All-American Boy: A Memoir
M. Scott Peck, Scott Peck. Scribner Book Company, $22 (235pp) ISBN 978-0-02-595362-8
In this searing, fragmentary memoir of a young gay man coming to terms with his sexuality, the author writes movingly of his relationship with his largely absent father, Marine and Vietnam veteran Colonel Fred Peck, whose views on homosexuality made national headlines in 1993. Appearing at a Senate hearing on Clinton's proposal to rescind the military's ban on homosexuality, the colonel testified he had just learned that his son was gay and that he loved and respected him, but added emphatically, ``There is no place in the military for him.'' The author, raised by his deeply religious mother and by a violently abusive, alcoholic, gay-hating stepfather, was filled with self-loathing and guilt as a closeted youth.

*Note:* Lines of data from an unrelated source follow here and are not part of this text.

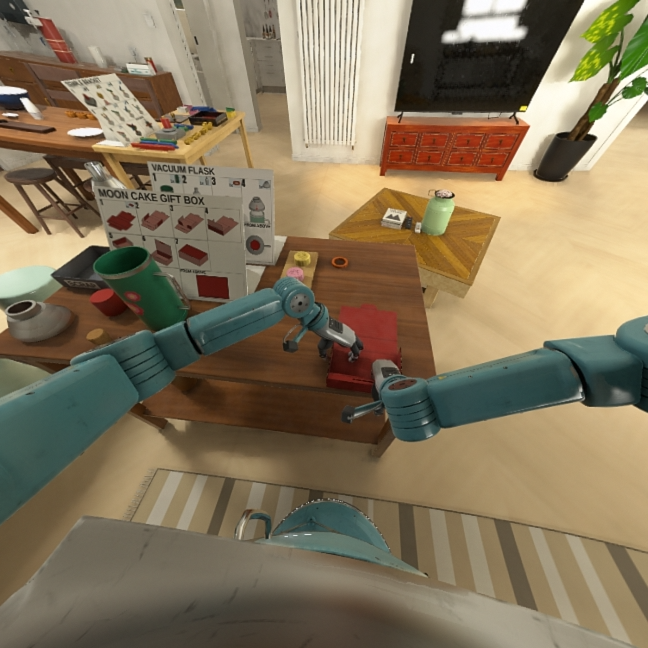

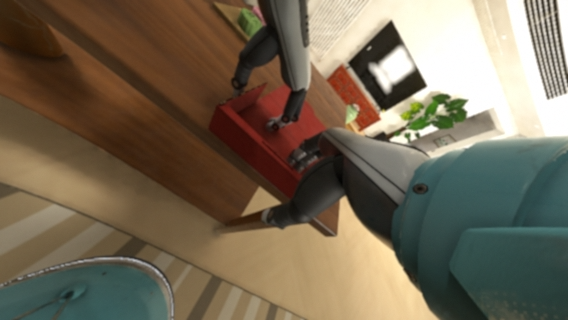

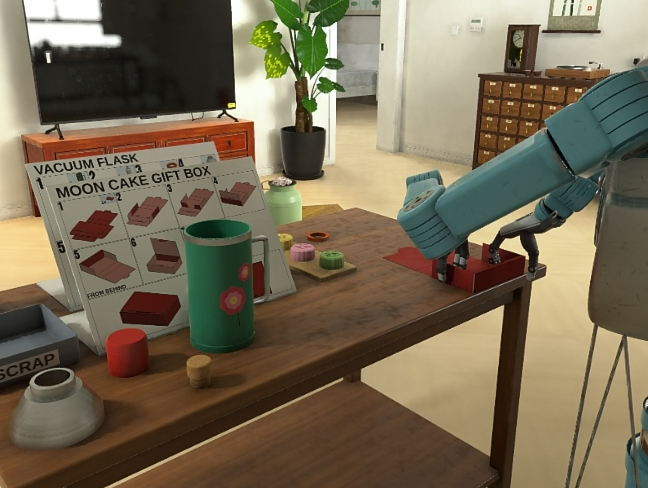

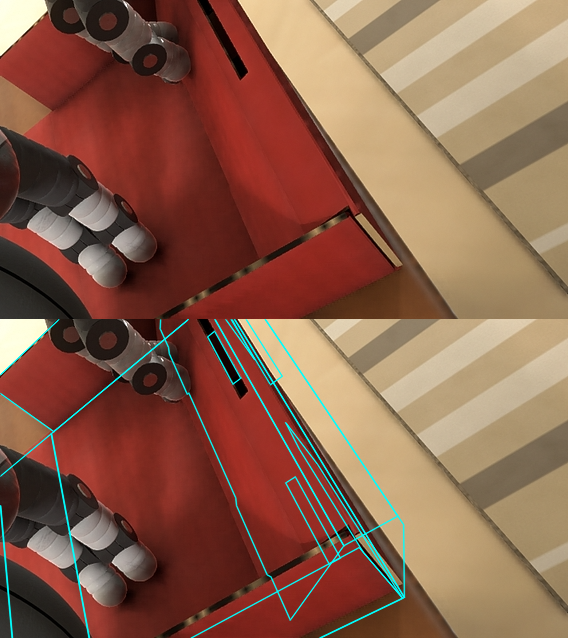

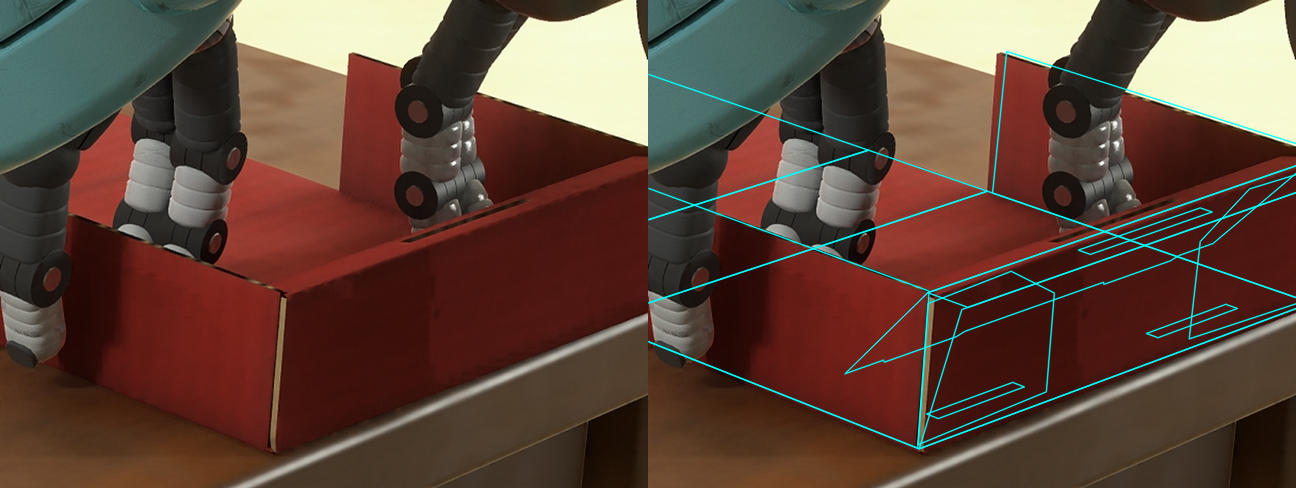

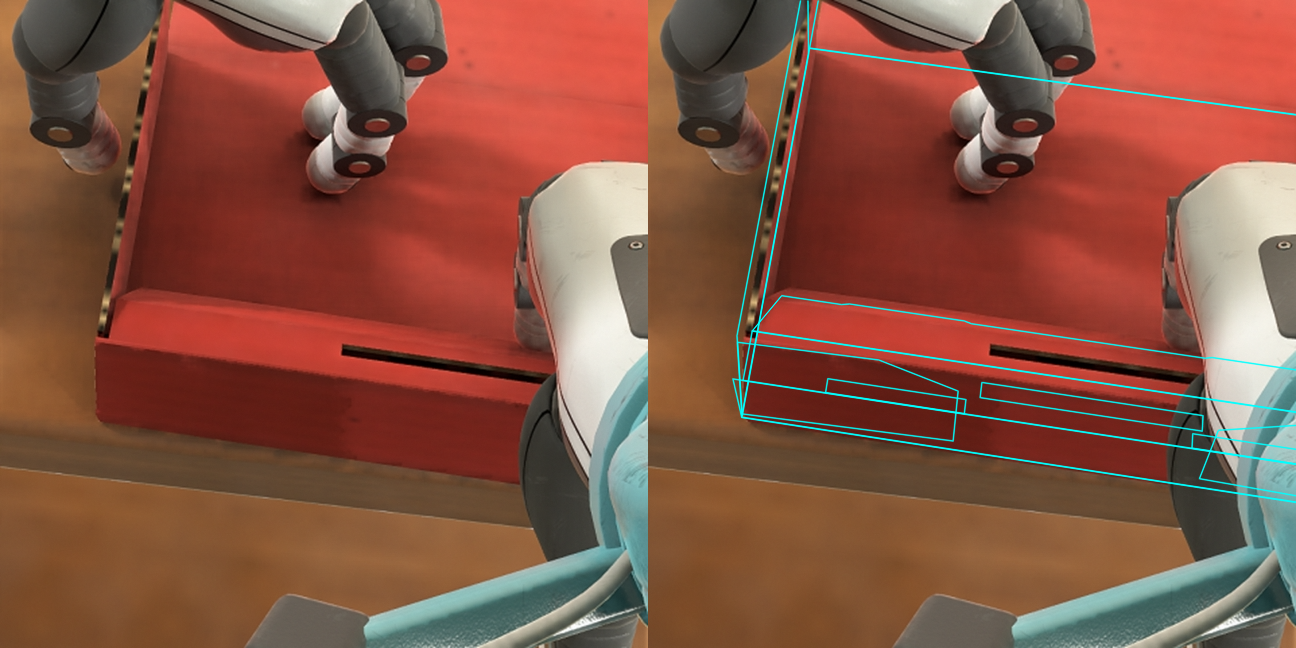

He blamed his homosexuality on his father, who divorced his mother upon his return from Vietnam and remarried, and whom his son worshipped from afar. Peck's intense narrative describes his mother's struggle with terminal cancer, his desertion of a Florida Bible academy where he studied to become a fundamentalist minister, his furtive affairs, his coming out and his reconciliation with his father despite their diametrically opposite views on gay service in the military. Photos. (Mar.)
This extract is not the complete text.